Gastroenterology practices hold a category of data that makes them a consistent target for credential-based attacks. Colonoscopy and endoscopy records, cancer screening results, and chronic disease management notes combine diagnostic detail with the demographic and insurance information that enables medical identity fraud. That combination makes a compromised gastroenterology email account substantially more damaging than a breach at an administrative-only practice. The two-incident pattern at Gastro Health is also consistent with what security researchers have documented in healthcare phishing campaigns throughout 2026, where attackers who gain access through one employee account often use that foothold to identify other staff members and send follow-on lures from a trusted internal address, making the second compromise harder to detect than the first. According to Paubox's Top 3 Healthcare Email Attacks report, phishing-driven mailbox takeovers exposed 630,000 individuals across healthcare in 2025, with multi-employee compromise events accounting for a disproportionate share of the largest incidents.

 

The big picture

Two phishing incidents at the same organization within five days point to a gap that goes beyond individual employee awareness training. When a second employee responds to a phishing email while the first incident is still being investigated and contained, it suggests the organization's detection and response protocols did not include an immediate organization-wide alert or enhanced monitoring following the first compromise. For a 200-location medical group, the scale of the operation makes centralized email security monitoring and rapid incident communication across all sites particularly important. According to Paubox's Top 3 Healthcare Email Attacks report, only 5% of known phishing attacks are reported by employees to security teams, meaning the second incident at Gastro Health was likely not caught through internal reporting but through a separate detection process three months after the fact.

 

FAQs

What does it mean that two separate phishing incidents occurred within five days?

Either the same attacker ran a coordinated campaign targeting multiple employees, or a second attacker independently targeted the organization before the first breach was contained and the vulnerability addressed. In either case, the proximity of the two incidents suggests the first did not trigger an immediate organization-wide security response that would have prevented the second.

 

Why did the notification take approximately three months after discovery?

Gastro Health's file review required identifying which specific patient records were present in the accessed employee accounts, confirming what data categories were involved, and verifying contact information for each affected individual. A 200-location organization with thousands of employee email accounts can accumulate years of patient correspondence, making the review timeline consistent with similar-scale healthcare email breaches documented in 2025 and 2026.

 

Why do gastroenterology practices hold particularly sensitive data?

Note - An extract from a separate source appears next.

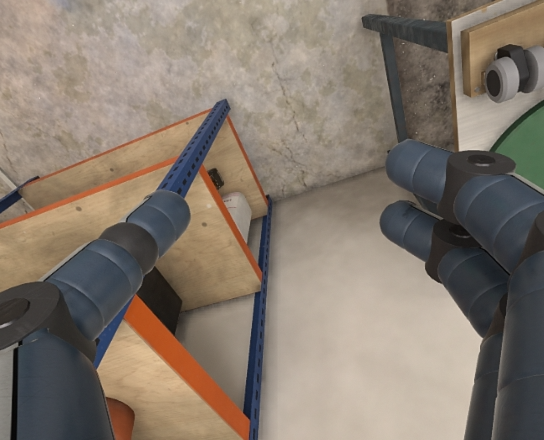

Gastroenterology records document conditions including colorectal cancer, Crohn's disease, ulcerative colitis, and other chronic digestive disorders alongside detailed procedural notes, biopsy results, and medication histories. Combined with Social Security numbers and insurance identifiers, this data creates a complete profile for both medical identity fraud and targeted phishing against the affected individuals.

 

What should a healthcare organization do immediately after discovering a phishing-related account compromise?

Issue an organization-wide security alert, require password resets on all email accounts as a precaution, enable enhanced monitoring for unusual login activity across the entire domain, and begin a parallel HIPAA breach assessment to determine notification obligations, all before the forensic review of the compromised account is complete. Waiting for the investigation to conclude before taking organization-wide protective action leaves the rest of the environment exposed during the investigation window.